Monday, August 11, 2008

Baseball Food

Once a year or so, Anne Marie and I get a chance to watch the Phillies play at Citizens Bank Park. It’s always a great experience seeing the teams play live; it’s even better when the home team wins. On this particular night, the game was simply a good experience: our pitcher couldn’t find the strike zone to save his life and the offense demonstrated why many fans feel they’re overpaid. The Phillies only runs in this game came from a home run which the umpire crew later admitted – somewhat sheepishly – should have been ruled a foul ball.

Part of the baseball “experience” is partaking of the stadium food available. There are the traditional hot dogs and caramel popcorn and peanuts that have become part of baseball lore. The concessions at Citizens Bank Park also offer pizza, pork barbecue, cheese steaks, sausage sandwiches, fries, ice cream, soft drinks and, of course, beer. As you may notice, all of these selections fall into the fast food category designed to be consumed at the fan's seat.

The food is very tasty and irresistible, but I still have two complaints about baseball food. One, very little baseball food is heart healthy, and secondly, there’s not enough of it. When I say that there isn’t enough of it, I’m not referring to the serving size. What I do object to is the lack of food concessions on the second level where our seats were located.

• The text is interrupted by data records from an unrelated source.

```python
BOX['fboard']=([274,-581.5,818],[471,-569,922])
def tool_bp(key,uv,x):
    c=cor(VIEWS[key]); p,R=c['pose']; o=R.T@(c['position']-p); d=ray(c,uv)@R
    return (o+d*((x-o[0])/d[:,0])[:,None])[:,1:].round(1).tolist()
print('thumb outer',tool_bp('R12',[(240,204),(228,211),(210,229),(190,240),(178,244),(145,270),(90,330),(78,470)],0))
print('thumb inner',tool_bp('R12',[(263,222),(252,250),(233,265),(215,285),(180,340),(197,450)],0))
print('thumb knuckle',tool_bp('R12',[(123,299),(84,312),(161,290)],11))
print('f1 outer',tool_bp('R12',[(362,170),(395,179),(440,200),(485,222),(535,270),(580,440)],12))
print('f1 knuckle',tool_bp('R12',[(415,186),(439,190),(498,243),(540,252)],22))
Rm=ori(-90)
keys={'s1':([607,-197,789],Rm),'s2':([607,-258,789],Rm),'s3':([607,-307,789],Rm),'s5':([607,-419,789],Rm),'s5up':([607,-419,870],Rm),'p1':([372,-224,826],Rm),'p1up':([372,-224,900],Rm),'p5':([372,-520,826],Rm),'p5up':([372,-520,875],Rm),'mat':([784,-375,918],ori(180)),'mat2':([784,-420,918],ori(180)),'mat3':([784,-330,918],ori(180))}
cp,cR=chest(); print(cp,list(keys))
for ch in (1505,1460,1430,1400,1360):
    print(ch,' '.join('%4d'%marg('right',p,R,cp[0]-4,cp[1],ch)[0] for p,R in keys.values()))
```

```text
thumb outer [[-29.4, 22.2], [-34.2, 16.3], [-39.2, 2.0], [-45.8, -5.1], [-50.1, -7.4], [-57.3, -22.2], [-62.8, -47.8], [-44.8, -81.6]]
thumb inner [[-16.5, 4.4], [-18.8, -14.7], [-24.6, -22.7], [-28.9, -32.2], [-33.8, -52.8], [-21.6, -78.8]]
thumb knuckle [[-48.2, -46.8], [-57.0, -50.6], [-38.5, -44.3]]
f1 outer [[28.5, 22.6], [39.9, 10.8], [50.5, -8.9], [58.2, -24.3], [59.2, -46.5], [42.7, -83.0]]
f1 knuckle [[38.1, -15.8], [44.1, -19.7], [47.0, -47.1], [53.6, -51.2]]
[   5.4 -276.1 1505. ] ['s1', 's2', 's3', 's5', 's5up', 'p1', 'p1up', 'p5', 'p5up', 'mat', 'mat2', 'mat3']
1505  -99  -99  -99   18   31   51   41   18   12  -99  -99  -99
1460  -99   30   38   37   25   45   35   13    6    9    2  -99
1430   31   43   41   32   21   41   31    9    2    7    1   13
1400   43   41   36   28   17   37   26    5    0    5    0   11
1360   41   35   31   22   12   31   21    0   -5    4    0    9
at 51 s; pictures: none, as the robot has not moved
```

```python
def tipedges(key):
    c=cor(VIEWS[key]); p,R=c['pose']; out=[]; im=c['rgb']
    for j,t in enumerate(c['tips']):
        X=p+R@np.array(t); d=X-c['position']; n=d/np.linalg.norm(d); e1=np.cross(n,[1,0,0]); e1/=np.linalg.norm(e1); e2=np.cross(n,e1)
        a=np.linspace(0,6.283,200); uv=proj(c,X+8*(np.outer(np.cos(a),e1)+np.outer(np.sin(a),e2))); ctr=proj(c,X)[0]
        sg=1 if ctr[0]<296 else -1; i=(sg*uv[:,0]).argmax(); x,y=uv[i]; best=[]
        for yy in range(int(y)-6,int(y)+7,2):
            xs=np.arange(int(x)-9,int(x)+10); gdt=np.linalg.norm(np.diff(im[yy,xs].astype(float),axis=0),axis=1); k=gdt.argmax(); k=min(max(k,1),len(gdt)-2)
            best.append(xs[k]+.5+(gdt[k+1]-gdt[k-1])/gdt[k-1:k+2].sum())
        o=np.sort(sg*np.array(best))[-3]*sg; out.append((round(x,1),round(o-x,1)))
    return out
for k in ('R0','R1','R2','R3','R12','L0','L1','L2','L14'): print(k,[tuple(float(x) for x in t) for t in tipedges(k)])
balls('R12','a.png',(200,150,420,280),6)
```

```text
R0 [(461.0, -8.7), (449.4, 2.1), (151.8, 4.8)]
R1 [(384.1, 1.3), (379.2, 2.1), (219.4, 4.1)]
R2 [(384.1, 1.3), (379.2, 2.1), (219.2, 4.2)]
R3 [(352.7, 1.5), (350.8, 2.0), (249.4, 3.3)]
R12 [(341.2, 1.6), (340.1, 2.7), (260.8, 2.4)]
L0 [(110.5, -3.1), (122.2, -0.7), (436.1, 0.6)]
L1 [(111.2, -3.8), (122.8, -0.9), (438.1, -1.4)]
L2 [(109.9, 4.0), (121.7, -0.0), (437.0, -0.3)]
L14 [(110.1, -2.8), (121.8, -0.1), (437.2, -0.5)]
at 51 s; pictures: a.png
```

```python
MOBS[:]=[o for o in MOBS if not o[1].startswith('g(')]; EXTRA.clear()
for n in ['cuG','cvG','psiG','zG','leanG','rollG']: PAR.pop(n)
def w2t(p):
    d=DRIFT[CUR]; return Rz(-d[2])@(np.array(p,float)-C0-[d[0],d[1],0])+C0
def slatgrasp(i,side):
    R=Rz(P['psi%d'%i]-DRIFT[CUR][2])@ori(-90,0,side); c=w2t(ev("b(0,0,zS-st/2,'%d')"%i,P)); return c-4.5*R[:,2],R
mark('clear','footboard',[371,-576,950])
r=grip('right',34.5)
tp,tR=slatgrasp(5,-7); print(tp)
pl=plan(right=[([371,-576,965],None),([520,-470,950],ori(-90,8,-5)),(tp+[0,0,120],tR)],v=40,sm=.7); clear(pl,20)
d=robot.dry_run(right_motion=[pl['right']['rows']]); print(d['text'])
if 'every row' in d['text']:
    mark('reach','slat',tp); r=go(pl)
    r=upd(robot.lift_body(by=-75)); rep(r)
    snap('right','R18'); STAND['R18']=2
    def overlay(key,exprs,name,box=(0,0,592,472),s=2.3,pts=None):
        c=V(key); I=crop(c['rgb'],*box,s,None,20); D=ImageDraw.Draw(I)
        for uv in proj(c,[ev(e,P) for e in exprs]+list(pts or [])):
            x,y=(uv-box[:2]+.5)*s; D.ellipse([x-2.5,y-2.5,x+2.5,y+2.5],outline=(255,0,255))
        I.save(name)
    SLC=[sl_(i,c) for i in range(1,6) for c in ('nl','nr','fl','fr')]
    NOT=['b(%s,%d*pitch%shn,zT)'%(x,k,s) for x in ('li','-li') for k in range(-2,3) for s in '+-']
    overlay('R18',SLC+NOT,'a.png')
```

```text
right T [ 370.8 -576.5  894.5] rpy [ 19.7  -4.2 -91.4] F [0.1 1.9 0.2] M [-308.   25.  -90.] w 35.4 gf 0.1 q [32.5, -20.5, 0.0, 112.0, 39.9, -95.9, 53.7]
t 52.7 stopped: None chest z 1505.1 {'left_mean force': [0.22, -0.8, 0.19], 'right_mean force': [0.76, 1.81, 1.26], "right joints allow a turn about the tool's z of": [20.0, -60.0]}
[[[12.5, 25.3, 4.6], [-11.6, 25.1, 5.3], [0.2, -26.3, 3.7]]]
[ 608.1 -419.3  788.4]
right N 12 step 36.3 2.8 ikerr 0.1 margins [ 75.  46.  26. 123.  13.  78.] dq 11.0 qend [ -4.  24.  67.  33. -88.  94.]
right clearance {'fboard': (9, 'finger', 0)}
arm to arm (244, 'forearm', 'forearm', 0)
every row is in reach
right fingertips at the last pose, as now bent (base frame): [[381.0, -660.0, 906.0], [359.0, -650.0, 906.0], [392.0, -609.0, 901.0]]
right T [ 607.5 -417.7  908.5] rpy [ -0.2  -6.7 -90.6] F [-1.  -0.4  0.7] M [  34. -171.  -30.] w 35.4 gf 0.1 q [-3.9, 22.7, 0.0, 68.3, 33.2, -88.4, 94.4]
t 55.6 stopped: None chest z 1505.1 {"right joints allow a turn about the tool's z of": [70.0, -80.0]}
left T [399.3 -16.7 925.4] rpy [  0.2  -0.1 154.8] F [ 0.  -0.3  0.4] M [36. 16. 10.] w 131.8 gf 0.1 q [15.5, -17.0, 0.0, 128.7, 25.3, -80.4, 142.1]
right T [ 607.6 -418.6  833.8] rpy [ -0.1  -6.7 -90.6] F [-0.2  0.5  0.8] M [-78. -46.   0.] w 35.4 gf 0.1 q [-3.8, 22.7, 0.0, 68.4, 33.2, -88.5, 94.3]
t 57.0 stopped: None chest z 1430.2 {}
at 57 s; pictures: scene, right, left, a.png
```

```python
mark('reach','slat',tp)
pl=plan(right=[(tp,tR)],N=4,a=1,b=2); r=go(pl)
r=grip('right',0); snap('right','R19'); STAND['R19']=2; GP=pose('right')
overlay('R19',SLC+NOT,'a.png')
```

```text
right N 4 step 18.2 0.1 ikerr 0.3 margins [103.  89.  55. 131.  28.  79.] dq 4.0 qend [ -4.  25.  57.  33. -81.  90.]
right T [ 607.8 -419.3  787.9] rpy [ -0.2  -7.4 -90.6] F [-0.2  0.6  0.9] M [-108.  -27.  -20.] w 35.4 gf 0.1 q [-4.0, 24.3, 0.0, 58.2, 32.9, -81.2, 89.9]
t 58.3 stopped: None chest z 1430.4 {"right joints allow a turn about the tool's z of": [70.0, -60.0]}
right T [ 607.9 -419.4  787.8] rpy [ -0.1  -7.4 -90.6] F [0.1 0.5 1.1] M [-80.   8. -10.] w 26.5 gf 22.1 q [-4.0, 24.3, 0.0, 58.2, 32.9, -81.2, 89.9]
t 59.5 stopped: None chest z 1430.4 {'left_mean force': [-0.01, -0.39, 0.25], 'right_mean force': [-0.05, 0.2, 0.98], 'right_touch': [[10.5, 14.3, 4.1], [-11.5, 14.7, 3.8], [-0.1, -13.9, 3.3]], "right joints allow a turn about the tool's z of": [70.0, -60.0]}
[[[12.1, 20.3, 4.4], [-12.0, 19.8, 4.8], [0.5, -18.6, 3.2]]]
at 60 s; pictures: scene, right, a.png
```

Let’s take one point at a time. Most of the food offerings are either deep fried, greasy, and/or served with high calorie condiments (example – nachos and cheese). I did see a sign advertising that trans fats were not used to fry the potatoes. Okay, Phillies, you get five points for no trans fats, but otherwise I didn’t observe any other healthy food served at the ballpark. The open air salad and fruit bar never caught on for reasons which I’ll never understand.

I’ve already talked about the Schmidter in a previous blog. This is a colossal tribute to clogged arteries everywhere that is named after one of the most famous sluggers the Phillies ever had. Once again it is very tasty, but there’s no denying its high caloric content.

My main problem this year was the location of the concession stands in relation to my seat on the second level. At Citizens Bank Park, the majority of the second level is set aside for those patrons in the private suites who can patronize any number of cafes in air-conditioned comfort. This is fine since they pay an extra fee for this privacy.

Unfortunately, it only leaves room for ONE concession stand for the rest of us poor schlubs who are not lucky enough to work for a company that can afford a luxury suite at the ball park. This stand only sells hot dogs (with Starbucks style prices), chicken fingers, fries, drinks, and ice cream. Sausage sandwich? Go upstairs! Pizza, cheese steaks, and everything else — go back downstairs to the main concourse and hope to God you don’t suffer a coronary during your sojourn. That would be truly ironic! Suffer a heart attack while walking your cholesterol-drenched food back to your seat, and you don’t even live long enough to enjoy it.

I can hear the responses already: “No one is forcing you to eat it,” or “Why don’t you bring your own food from home?” True, I’m not being forced to eat their literally heart-stopping menu. However, regardless of how fattening their food is, it is still a vital part of the major league baseball stadium experience. I want to milk every moment of the game for what its worth.

So we shall eat their food, watch their game and, perhaps, survive to eat and watch another day. Besides, you try sneaking an entire salad bar inside your see-through tote bag into the stadium. Trust me, it doesn’t work.